Newbie here - longtime redraft player, and week 4 is my first week playing DFS (DraftKings only). Read Cracking Draft Kings, and have been soaking up as much info as possible the first 3 weeks - held out on actually playing so I had some 2015 data points to work with.
Came here for the discussion on how many lineups to play on any given week while I was researching how to best manage exposure...My first set of lineups were only about 20% unique, and so I felt I was too exposed to a handful of players/games....So I redid them all, but in retrospect, after reading this thread, I feel like my next pass was way too far on the other end of the spectrum. I ended up with 13 unique lineups that all had a bit of overlap (I used those 13 lineups in 13 different entries: 5x $3 GPPs, 5x $5 3-player, and 3x $5 doubles - all Sunday-Monday slates - you can see what I ended up with here:
https://www.dropbox.com/sh/owhqz9vfjv7lkf4/AABUsmRhEJ89kIDaKmLTJRPZa?dl=0 - it's looking like I'll end up breaking even, which maybe isn't so bad given how wacky this weekend was).

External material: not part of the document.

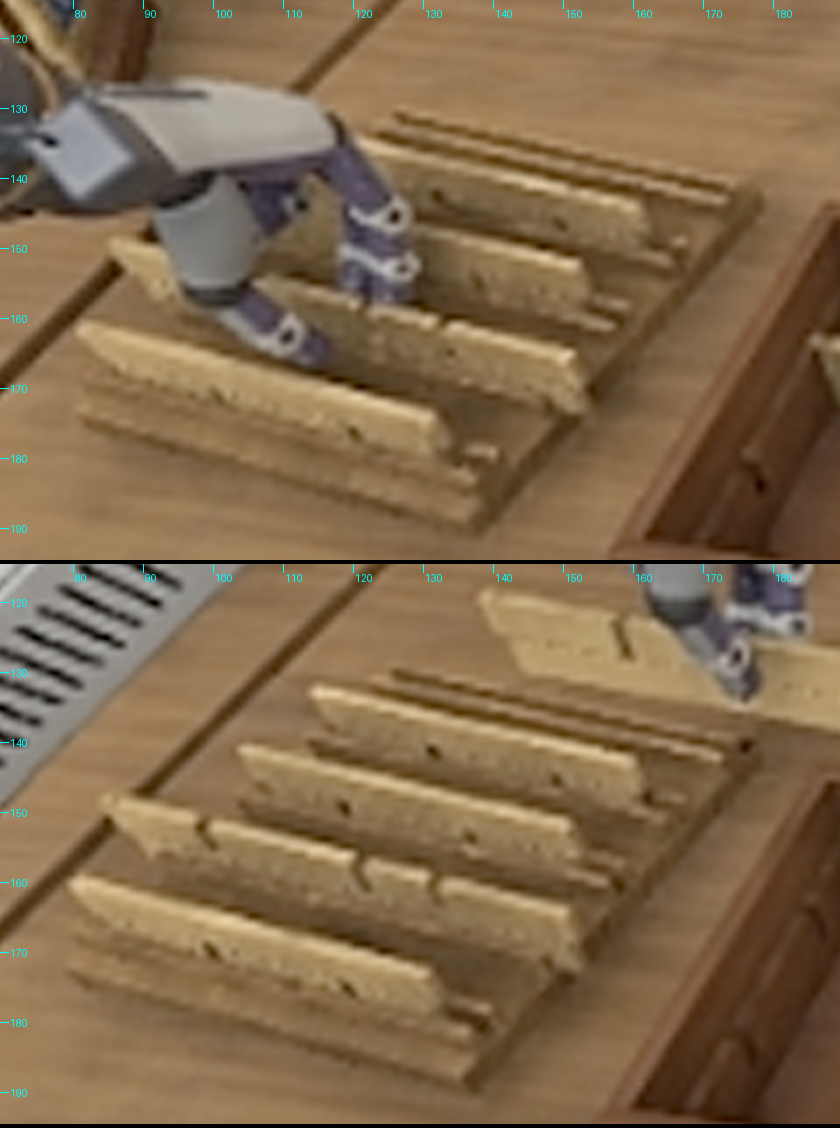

As for what kind of player I'd like to be, since a few people made that comment, I'd prefer consistent winning over large swings. My intuition says that over the long term, consistency will win out over the latter - is that a poor assumption?
Going to try rolling with 3-4 identical lineups across all my cash games next week, and try to enter a lot more contests with smaller buy-ins per jandyt's suggestion. Rolling with just 1-2 lineups seems too risky to me (granted, I have 0 experience prior to this week) - Walking Boot's logic seems to makes sense:
- if you go 1 or 2 and 1 misses, you either lose money or break even...and in the NFL, the likelihood of 1 miss isn't that low
- if you go 3, 2 hit and 1 miss, you make money
- if you go 4, 2 hit and 2 miss, you break even
For GPP, I'm thinking of sticking to more or less the same approach I took this week: make 1 lineup per stack I like...But how overlap is ok in the non-stack portion of these lineups? And should I worry about overlap/exposure between my GPP lineups and my cash game lineups? Or should exposure/overlap be managed separately for GPP vs cash games?
Since I'm planning to drastically reduce my number of lineups per week, therefore increasing my overlap/exposure, I'm back to having a difficult time understanding what my goals should be regarding properly managing my exposure...In 'Cracking Draft Kings' there's a chart on page 136 "Ideal Positional Exposure Based on Rankings" with "Exposure Percentage" on the Y axis and "Total Exposure Ranking (Cash Game + Tournament) on the X axis - I don't get it. I understand the Y axis, but not the X. Is the lesson here important? Can someone explain? I've reread that section a dozen times and still can't figure it out...
Any suggestions for analyzing and balancing exposure? Useful tools perhaps? I'm playing around with Daily Crusher right now, but didn't utilize it for actually putting my lineups together.
I'm surprised that Dodds said "I don't worry a ton about overlap" - doesn't that mean "I don't worry a ton about my exposure"? Am I worrying too much about this metric?
One thing that really shocked me in this thread was the suggestion of playing 10-20% of ones bankroll. Seems like A LOT to me. I decided my bankroll for this week by calculating how much cash I have per week if I were to win $0 every week. I deposited $600, so with 14 weeks left I had $42 to spend per week. Since I figured I should win some each week, I bumped my budget to ~$50/week. I realize this is wayyyyy too conservative, but since it was my first week, I thought that was a good place to start. 10-20% seems wayyyy aggressive to me - you could go broke within 5-6 weeks. I think my logic on this stems from my previous experience playing a lot of poker in casinos...Can someone elaborate on where the 10-20% strategy comes from?
A somewhat unrelated question that I thought of while reading this thread - any particular reason why content like the David Dodds cash game stacking strategy is not blogged on both Fanduels and DraftKings blogs? I'm currently only following DraftKings blog since that's where I play, but it seems applicable/interesting for everyone, regardless of which site they play, no? Does this happen often, and so I should follow both?